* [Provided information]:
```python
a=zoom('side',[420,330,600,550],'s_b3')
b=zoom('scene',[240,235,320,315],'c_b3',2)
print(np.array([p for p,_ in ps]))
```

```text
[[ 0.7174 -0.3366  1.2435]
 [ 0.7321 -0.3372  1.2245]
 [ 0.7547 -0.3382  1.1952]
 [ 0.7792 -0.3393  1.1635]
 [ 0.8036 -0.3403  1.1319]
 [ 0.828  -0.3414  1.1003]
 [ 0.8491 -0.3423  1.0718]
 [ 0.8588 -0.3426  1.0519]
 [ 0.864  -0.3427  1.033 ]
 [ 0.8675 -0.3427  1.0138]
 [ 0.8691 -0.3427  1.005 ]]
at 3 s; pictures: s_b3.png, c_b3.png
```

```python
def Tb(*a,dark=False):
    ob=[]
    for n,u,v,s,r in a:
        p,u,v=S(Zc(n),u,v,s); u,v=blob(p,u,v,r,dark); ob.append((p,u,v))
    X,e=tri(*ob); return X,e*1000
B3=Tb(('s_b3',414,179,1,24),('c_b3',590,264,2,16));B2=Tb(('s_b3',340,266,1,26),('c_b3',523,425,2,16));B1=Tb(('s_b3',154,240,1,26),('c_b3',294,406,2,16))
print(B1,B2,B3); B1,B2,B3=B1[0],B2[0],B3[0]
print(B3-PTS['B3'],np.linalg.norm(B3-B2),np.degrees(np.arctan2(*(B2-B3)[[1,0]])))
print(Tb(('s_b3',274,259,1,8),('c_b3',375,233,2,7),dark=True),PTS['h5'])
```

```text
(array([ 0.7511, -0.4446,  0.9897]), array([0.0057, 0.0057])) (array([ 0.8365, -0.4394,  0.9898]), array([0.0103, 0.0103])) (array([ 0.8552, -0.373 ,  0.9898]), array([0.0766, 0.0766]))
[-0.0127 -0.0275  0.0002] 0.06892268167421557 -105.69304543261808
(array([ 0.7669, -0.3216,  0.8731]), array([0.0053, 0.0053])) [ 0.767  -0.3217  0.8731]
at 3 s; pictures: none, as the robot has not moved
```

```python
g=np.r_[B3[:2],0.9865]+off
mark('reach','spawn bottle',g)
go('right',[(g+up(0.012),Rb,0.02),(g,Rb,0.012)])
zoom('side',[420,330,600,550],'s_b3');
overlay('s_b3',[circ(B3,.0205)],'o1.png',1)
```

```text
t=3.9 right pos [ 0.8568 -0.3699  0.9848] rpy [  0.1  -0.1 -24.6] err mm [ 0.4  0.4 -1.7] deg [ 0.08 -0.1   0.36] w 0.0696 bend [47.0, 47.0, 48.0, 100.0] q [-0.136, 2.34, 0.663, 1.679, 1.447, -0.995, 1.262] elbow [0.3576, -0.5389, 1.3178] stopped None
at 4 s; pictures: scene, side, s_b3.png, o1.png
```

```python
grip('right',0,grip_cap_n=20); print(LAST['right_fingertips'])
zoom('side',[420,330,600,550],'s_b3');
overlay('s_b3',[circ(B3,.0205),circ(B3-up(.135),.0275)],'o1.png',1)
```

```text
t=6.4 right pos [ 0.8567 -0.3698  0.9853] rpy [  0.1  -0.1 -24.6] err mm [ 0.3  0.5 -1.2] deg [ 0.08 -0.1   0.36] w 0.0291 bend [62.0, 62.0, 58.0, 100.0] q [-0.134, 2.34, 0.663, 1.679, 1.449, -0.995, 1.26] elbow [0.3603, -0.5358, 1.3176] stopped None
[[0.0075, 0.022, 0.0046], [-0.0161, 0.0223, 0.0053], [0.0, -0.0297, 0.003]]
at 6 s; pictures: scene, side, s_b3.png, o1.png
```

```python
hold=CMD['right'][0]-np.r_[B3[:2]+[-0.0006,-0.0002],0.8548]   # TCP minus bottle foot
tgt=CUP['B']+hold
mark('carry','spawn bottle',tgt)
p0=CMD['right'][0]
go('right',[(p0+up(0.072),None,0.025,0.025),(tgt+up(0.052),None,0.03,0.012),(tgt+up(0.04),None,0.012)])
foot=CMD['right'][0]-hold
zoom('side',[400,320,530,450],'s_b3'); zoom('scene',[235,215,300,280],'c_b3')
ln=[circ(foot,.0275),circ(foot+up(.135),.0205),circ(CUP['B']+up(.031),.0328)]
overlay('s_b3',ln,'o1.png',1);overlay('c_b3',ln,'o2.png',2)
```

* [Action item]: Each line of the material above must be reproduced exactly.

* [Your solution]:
```python
a=zoom('side',[420,330,600,550],'s_b3')
b=zoom('scene',[240,235,320,315],'c_b3',2)
print(np.array([p for p,_ in ps]))
```

```text
[[ 0.7174 -0.3366  1.2435]
 [ 0.7321 -0.3372  1.2245]
 [ 0.7547 -0.3382  1.1952]
 [ 0.7792 -0.3393  1.1635]
 [ 0.8036 -0.3403  1.1319]
 [ 0.828  -0.3414  1.1003]
 [ 0.8491 -0.3423  1.0718]
 [ 0.8588 -0.3426  1.0519]
 [ 0.864  -0.3427  1.033 ]
 [ 0.8675 -0.3427  1.0138]
 [ 0.8691 -0.3427  1.005 ]]
at 3 s; pictures: s_b3.png, c_b3.png
```

```python
def Tb(*a,dark=False):
    ob=[]
    for n,u,v,s,r in a:
        p,u,v=S(Zc(n),u,v,s); u,v=blob(p,u,v,r,dark); ob.append((p,u,v))
    X,e=tri(*ob); return X,e*1000
B3=Tb(('s_b3',414,179,1,24),('c_b3',590,264,2,16));B2=Tb(('s_b3',340,266,1,26),('c_b3',523,425,2,16));B1=Tb(('s_b3',154,240,1,26),('c_b3',294,406,2,16))
print(B1,B2,B3); B1,B2,B3=B1[0],B2[0],B3[0]
print(B3-PTS['B3'],np.linalg.norm(B3-B2),np.degrees(np.arctan2(*(B2-B3)[[1,0]])))
print(Tb(('s_b3',274,259,1,8),('c_b3',375,233,2,7),dark=True),PTS['h5'])
```

```text
(array([ 0.7511, -0.4446,  0.9897]), array([0.0057, 0.0057])) (array([ 0.8365, -0.4394,  0.9898]), array([0.0103, 0.0103])) (array([ 0.8552, -0.373 ,  0.9898]), array([0.0766, 0.0766]))
[-0.0127 -0.0275  0.0002] 0.06892268167421557 -105.69304543261808
(array([ 0.7669, -0.3216,  0.8731]), array([0.0053, 0.0053])) [ 0.767  -0.3217  0.8731]
at 3 s; pictures: none, as the robot has not moved
```

```python
g=np.r_[B3[:2],0.9865]+off
mark('reach','spawn bottle',g)
go('right',[(g+up(0.012),Rb,0.02),(g,Rb,0.012)])
zoom('side',[420,330,600,550],'s_b3');
overlay('s_b3',[circ(B3,.0205)],'o1.png',1)
```

```text
t=3.9 right pos [ 0.8568 -0.3699  0.9848] rpy [  0.1  -0.1 -24.6] err mm [ 0.4  0.4 -1.7] deg [ 0.08 -0.1   0.36] w 0.0696 bend [47.0, 47.0, 48.0, 100.0] q [-0.136, 2.34, 0.663, 1.679, 1.447, -0.995, 1.262] elbow [0.3576, -0.5389, 1.3178] stopped None
at 4 s; pictures: scene, side, s_b3.png, o1.png
```

```python
grip('right',0,grip_cap_n=20); print(LAST['right_fingertips'])
zoom('side',[420,330,600,550],'s_b3');
overlay('s_b3',[circ(B3,.0205),circ(B3-up(.135),.0275)],'o1.png',1)
```

```text
t=6.4 right pos [ 0.8567 -0.3698  0.9853] rpy [  0.1  -0.1 -24.6] err mm [ 0.3  0.5 -1.2] deg [ 0.08 -0.1   0.36] w 0.0291 bend [62.0, 62.0, 58.0, 100.0] q [-0.134, 2.34, 0.663, 1.679, 1.449, -0.995, 1.26] elbow [0.3603, -0.5358, 1.3176] stopped None
[[0.0075, 0.022, 0.0046], [-0.0161, 0.0223, 0.0053], [0.0, -0.0297, 0.003]]
at 6 s; pictures: scene, side, s_b3.png, o1.png
```

```python
hold=CMD['right'][0]-np.r_[B3[:2]+[-0.0006,-0.0002],0.8548]   # TCP minus bottle foot
tgt=CUP['B']+hold
mark('carry','spawn bottle',tgt)
p0=CMD['right'][0]
go('right',[(p0+up(0.072),None,0.025,0.025),(tgt+up(0.052),None,0.03,0.012),(tgt+up(0.04),None,0.012)])
foot=CMD['right'][0]-hold
zoom('side',[400,320,530,450],'s_b3'); zoom('scene',[235,215,300,280],'c_b3')
ln=[circ(foot,.0275),circ(foot+up(.135),.0205),circ(CUP['B']+up(.031),.0328)]
overlay('s_b3',ln,'o1.png',1);overlay('c_b3',ln,'o2.png',2)
```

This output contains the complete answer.